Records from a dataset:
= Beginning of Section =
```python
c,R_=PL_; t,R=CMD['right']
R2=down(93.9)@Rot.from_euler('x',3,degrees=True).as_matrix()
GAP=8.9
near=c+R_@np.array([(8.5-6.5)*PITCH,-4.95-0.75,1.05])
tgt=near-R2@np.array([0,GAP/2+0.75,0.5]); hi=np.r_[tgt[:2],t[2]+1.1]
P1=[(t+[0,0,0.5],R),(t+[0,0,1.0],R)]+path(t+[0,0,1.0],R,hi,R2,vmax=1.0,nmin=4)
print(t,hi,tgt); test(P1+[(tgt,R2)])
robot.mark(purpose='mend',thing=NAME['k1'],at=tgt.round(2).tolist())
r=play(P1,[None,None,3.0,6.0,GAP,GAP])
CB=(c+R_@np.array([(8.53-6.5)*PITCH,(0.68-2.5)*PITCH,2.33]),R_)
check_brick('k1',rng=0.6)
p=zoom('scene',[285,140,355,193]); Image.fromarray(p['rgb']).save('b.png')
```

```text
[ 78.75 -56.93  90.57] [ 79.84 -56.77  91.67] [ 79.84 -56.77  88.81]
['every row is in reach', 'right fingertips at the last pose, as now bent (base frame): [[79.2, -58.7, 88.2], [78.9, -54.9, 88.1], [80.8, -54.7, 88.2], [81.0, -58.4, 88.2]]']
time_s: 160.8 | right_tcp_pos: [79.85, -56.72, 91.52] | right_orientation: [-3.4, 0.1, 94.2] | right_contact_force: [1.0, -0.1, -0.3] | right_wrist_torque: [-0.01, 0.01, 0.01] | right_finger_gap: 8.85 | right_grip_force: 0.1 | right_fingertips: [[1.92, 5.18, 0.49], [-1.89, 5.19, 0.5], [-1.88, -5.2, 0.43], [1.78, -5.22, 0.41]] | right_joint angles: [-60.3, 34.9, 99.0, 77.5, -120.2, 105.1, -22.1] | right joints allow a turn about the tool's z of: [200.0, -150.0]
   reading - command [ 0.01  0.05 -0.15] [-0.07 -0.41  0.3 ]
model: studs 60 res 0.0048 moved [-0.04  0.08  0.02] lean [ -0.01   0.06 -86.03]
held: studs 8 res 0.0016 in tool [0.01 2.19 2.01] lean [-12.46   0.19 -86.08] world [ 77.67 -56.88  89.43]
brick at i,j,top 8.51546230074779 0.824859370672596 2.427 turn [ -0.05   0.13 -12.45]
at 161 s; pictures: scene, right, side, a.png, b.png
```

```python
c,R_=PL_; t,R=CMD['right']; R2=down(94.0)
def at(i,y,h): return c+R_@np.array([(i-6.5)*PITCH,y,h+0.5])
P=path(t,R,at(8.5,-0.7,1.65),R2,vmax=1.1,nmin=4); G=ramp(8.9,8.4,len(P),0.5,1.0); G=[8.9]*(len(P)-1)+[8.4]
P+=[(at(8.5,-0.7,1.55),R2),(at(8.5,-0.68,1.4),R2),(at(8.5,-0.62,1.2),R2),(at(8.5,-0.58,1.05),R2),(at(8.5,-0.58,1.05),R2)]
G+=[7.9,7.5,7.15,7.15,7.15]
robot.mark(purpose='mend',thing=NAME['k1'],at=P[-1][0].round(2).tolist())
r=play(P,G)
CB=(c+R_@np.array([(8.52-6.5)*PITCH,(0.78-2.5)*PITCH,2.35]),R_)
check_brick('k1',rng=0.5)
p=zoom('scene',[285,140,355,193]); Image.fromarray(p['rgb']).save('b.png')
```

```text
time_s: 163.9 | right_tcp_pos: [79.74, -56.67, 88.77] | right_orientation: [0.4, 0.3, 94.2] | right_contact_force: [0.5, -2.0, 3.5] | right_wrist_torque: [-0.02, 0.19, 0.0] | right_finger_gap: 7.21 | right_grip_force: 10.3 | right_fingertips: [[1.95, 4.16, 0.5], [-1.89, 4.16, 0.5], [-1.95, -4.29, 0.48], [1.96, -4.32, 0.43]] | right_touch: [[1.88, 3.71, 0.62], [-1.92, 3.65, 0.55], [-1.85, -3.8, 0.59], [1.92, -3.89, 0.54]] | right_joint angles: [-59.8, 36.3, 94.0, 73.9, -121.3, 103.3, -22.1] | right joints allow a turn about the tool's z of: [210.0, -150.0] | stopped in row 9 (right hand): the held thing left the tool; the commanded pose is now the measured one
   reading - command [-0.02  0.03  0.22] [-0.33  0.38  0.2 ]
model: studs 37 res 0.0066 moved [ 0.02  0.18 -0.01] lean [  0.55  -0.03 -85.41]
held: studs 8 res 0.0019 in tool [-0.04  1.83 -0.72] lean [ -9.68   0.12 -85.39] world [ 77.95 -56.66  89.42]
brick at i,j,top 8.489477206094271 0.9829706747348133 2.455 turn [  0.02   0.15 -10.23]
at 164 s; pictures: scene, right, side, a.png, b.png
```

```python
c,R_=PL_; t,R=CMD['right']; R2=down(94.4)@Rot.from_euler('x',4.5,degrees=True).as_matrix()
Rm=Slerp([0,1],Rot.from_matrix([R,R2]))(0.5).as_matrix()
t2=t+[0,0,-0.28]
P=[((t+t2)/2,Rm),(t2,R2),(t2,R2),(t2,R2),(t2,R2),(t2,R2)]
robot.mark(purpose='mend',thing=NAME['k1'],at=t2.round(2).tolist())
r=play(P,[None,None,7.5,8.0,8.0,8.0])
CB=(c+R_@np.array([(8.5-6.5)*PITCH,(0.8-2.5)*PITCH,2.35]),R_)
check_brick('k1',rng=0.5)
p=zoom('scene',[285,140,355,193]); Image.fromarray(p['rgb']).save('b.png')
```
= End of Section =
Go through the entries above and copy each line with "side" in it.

at 161 s; pictures: scene, right, side, a.png, b.png
at 164 s; pictures: scene, right, side, a.png, b.png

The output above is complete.